La pédocriminalité ferait, dit-on, vendre et serait volontiers le centre des conversations de comptoir. À ce titre, il est de mauvais aloi d’en parler dans les cercles alternatifs et les médias citoyens qui, pour la plupart, s’expriment sur internet. Si la culture alternative se veut une contre-culture ou l’expression des courants d’idées parallèles au consensus culturel du moment, on comprend que l’affichage médiatique des actes pédocriminels, avec ce que cela induit de compassionnel, d’éclatant et de spectaculaire pose problème. Est-ce le sujet ou son mode de communication qui serait en jeu ? Précisément sur ce sujet, c’est le contenu du message qui fait question, pas son mode de transmission.
Ainsi, la culture underground d’internet n’aime pas évoquer - pour certains - la mort des enfants, le rapt des petites filles, le viol d’une adolescente... Cela fait pleurer le bourgeois... Ce n’est pas un sujet digne d’un militant alternatif et la presse « alternative » ne devrait pas répercuter l’écho de ces faits-divers, réservés, donc, à la presse populaire. (?) « Nul besoin de nous rappeler qu’il s’agit d’une chose horrible et les parents responsables savent ce qu’il faut faire pour protéger leur engeance », dit une internaute. Silence donc !
Média participatif citoyen, Agoravox a publié divers articles sur ces sujets et, chaque fois, on y a retrouvé des commentaires qui, à peu près, faisaient part de ce tabou.
S’agit-il d’une nécessité destinée à préserver la pureté du combat alternatif ? Doit-on, au prétexte de transmettre des valeurs alternatives, éviter ce qui fait pleurer le pékin ? La question trouve très vite une réponse unique : l’interdit vaut pour les « récits sirupeux qui excitent la compassion du lecteur » et on comprend qu’il concerne principalement la pédophilie que nous nommerons, ici, pédocriminalité. S’agit-il d’une nouvelle idéologie qui prendrait naissance dans les méandres de l’océan internet ? Même les cultures alternatives sécrètent leur morale.

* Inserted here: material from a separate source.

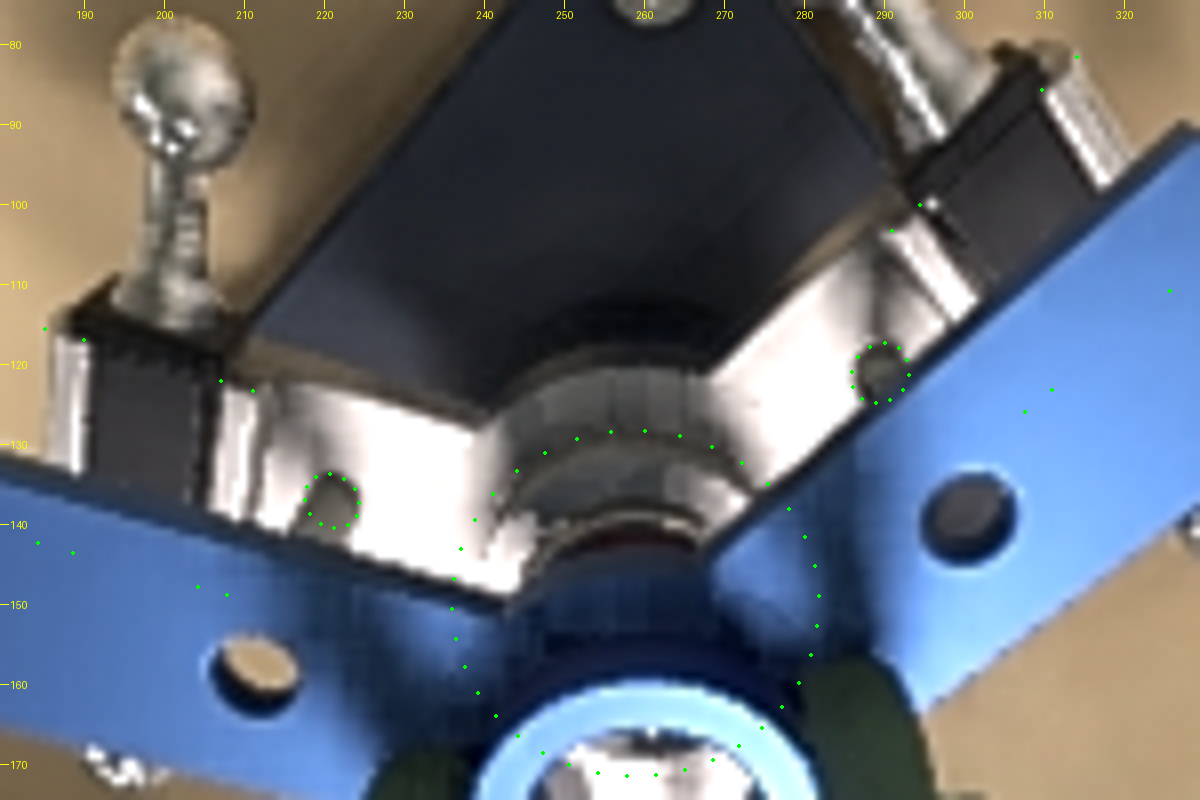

Certains usent d’un terme nouveau pour évoquer ces sujets : ils « glurgent », disent-ils pour exprimer qu’ils sont à vomir ou à chier.
Le glurge, vomitif d’internet.
Le propos n’est pas exceptionnel, au comptoir du café du commerce, façon blog-citoyen-alternatif, les remarques du même type sont foison. Un psychanalyste dirait que le propos dérange car il touche profond, derrière la bien-pensance.
Que le lecteur attentif me pardonne donc, je vais le « glurger » au long de quelques dizaines de lignes et transgresser ce nouveau tabou en vous parlant des victimes de la prédation pédocriminelle. Que les âmes insensibles, soucieuses de raison s’abstiennent...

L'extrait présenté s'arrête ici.